Para entender as razões que moveram os monges trapistas a tal compromisso de radicalidade, a ponto de doarem a própria vida, é necessário tratar a questão da força da experiência espiritual que movia o grupo, e de modo muito particular o prior da comunidade, Christian de Chergé. Em suas homilias, cadernos e escritos, que vão aos poucos tornando-se acessíveis, verifica-se a afirmação de uma sólida vocação em favor do outro, em particular do irmão muçulmano. Ele relata algumas experiências fundadoras nessa sua dinâmica vocacional, como o encontro com o guarda campestre, Mohammed, durante a guerra da Argélia, com o qual estabeleceu profundos laços de solidariedade. Foi alguém que deu sua vida para proteger Christian, e isto ele jamais esqueceu. Relata o caso para mostrar os riscos sobre as generalizações superficiais feitas sobre o islã: “Eu posso dizer que um muçulmano deu sua vida por mim” e esse dom impede qualquer generalização sobre essa tradição religiosa; e mais ainda, significa um gesto que se traduz como apelo a se ligar ainda mais fortemente ao povo da Argélia. De forma semelhante à conversão de Louis Massignon, um evento específico envolvendo um irmão muçulmano, serve de base para uma engajamento positivo de amor para com o outro. Um outro acontecimento lembrado por Christian, envolve também a presença de um irmão muçulmano, com o qual estabeleceu uma experiência de oração em comum. Por fim, lembra também a importância de um encontro que teve com o emir Sayah Attiyah, em 24 de dezembro de 1993, que acabou reforçando nele e na comunidade o desafio de abrigar o dom total de si.

 

O traço peculiar da vida e ação de Christian de Chergé encontra-se no campo da espiritualidade. O seu trabalho foi marcado por uma experiência novidadeira de abertura e aprofundamento dialogal com o outro muçulmano. O toque de sua percepção do diálogo interreligioso não estava fixado no âmbito teórico ou acadêmico, mas da experiência espiritual. Na trilha aberta por Charles de Foucault e Louis Massignon, foi também alguém que se deixou habitar e transformar pelo encontro com o islã. Dentre suas iniciativas nesse campo encontra-se  a fundação do Lugar da Paz (Ribât al Salâm), um pequeno mas substantivo grupo voltado para a afirmação de uma experiência de oração e experiência comum vinculando cristãos e muçulmanos.  A idéia nasceu em 1979 e foi se firmando ao longo do tempo, e o mosteiro de Tibhirine foi o seu espaço de hospitalidade espiritual.

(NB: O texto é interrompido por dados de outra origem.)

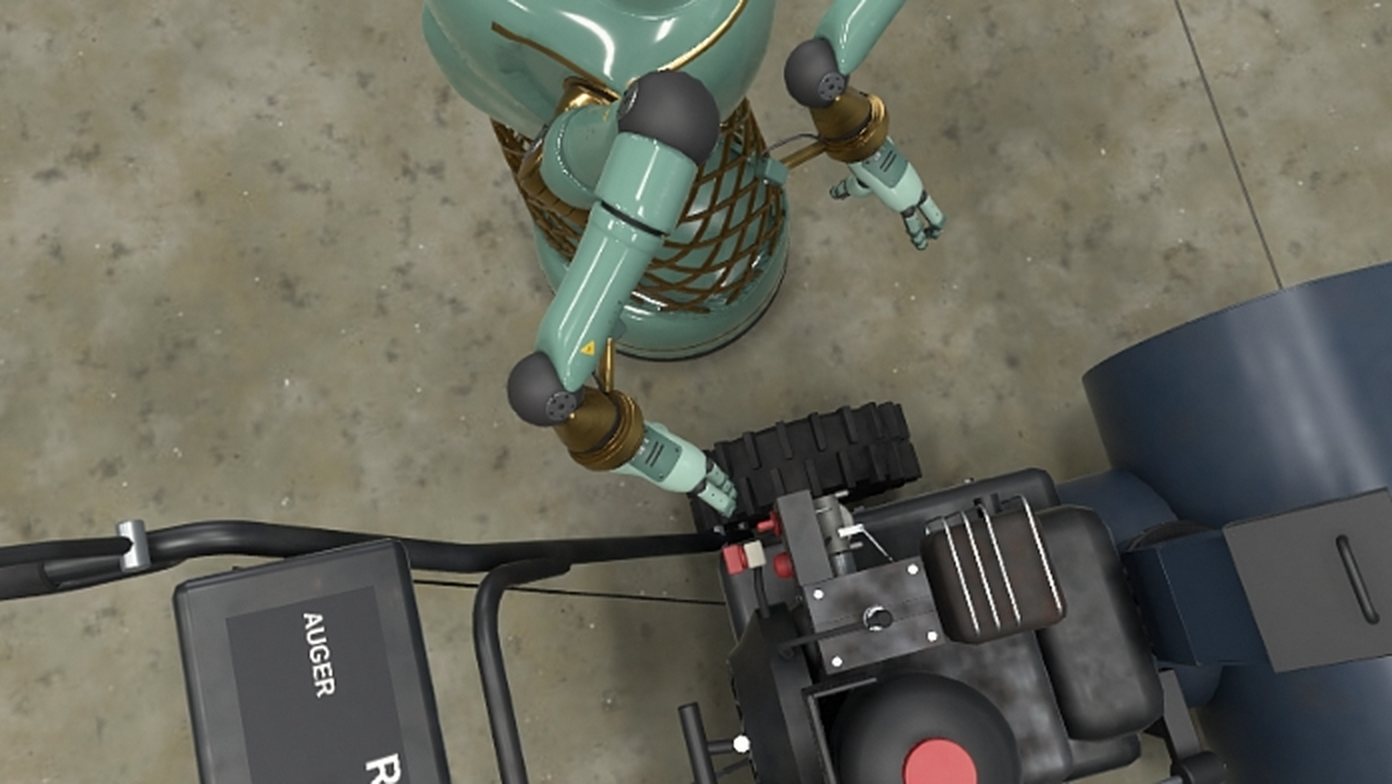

Um dos parceiros desse empreendimento foi Mgr Claude Rault, hoje bispo de Laghouat, que relata a riqueza da experiência em seu livro Désert, ma cathédrale (Desclée de Brouwer, 2008). A seu ver, o Lugar da Paz significou “uma experiência de fraternidade espiritual vivida no seio da Igreja e no seio do islã entre parceiros cristãos e muçulmanos”. A intenção era viver a vocação religiosa como proximidade aos amigos muçulmanos, gente simples que vivia “uma grande familiaridade com Deus e um amor concreto para com o próximo”. Os primeiros companheiros muçulmanos que participaram da experiência vieram da confraria muçulmana sufi Alawiya. Já viviam a vocação específica de uma vida de oração no coração mesmo do islã, e encontraram acolhida entre os participantes do Ribât. Eles diziam que seu interesse não estava voltado para um diálogo dogmático ou teológico, travado por tantas barreiras, mas para uma experiência viva de unidade, centrada na oração: “Nós nos sentimos atraídos à unidade. Desejamos deixar Deus criar entre nós alguma coisa de novo. E isto não pode ocorrer senão na oração. Por isso quisemos partilhar esse encontro de oração com vocês”.

 

Em discurso pronunciado aos muçulmanos das Filipinas, em 1981, o papa João Paulo II insistia na experiência da fraternidade entre muçulmanos e cristãos e dizia que os cristãos necessitam do amor dos muçulmanos, e essa era uma condição importante para a realização de uma paz verdadeira. Christian de Chergé gostava de citar essa passagem, para ele inspiradora da experiência do Ribât. Trata-se de um caminho privilegiado para o diálogo interreligioso, centrado na oração e na contemplação. O objetivo era favorecer a possibilidade de um exercício maior de conhecimento e amor do outro, mediante a escuta atenta do Mistério de Deus. Para Christian, a presença dos Alawis proporcionou o exercício da humildade, peça essencial para qualquer diálogo interreligioso. O diálogo requer respeito, cortesia e delicadeza, não só em razão de sua natureza mesma, mas igualmente como expressão de possibilidade de percepção da fé do outro como um dom de Deus. E a oração em comum abre esse caminho singular. Trata-se de um “espaço privilegiado”, no qual “Deus pode inventar algo de novo”, um espaço onde o Espírito Santo “faz o seu trabalho”.

 

A rica experiência do Ribât proporcionou a seus participantes a consciência de um sentido mais elevado da oração, entendida como a “elevação do coração para a Fonte de todo bem”. Na verdade, todos sentiam-se envolvidos por um mesmo laço de fraternidade, banhados pelo amor de Deus. Todos sentiam-se como “buscadores de Deus” e solidários com os amigos. Mas essa solidariedade provocou irritação e ira, como é comum entre aqueles que amam em profundidade. Os que mais amam são aqueles que mais atraem resistência e oposição. Muitos dos membros do Ribât viveram a experiência pascal da violência mortal, como relata Mgr Claude Rault em seu livro. Christian de Chargé sublinhava que a raiz árabe da palavra mártir (shouhada) tem a ver com a profissão de fé muçulmana (shahâda).

 

Em passagem de correspondência com um amigo, ainda inédita, Christian resumiu de forma precisa o sentido de sua missão: “Parece-me que o Espírito quer a todo preço abater os muros de nossos cerceamentos fáceis e nos deixar com as mãos nuas, o coração aberto, prestes a acolher e a doar, a deixar o Cristo cumprir sua passagem, sua Páscoa (...). Disponibilidade a Deus e ao outro diferente que deixa escancarado e aberto o caminho do Amor, ou seja, do futuro comum”.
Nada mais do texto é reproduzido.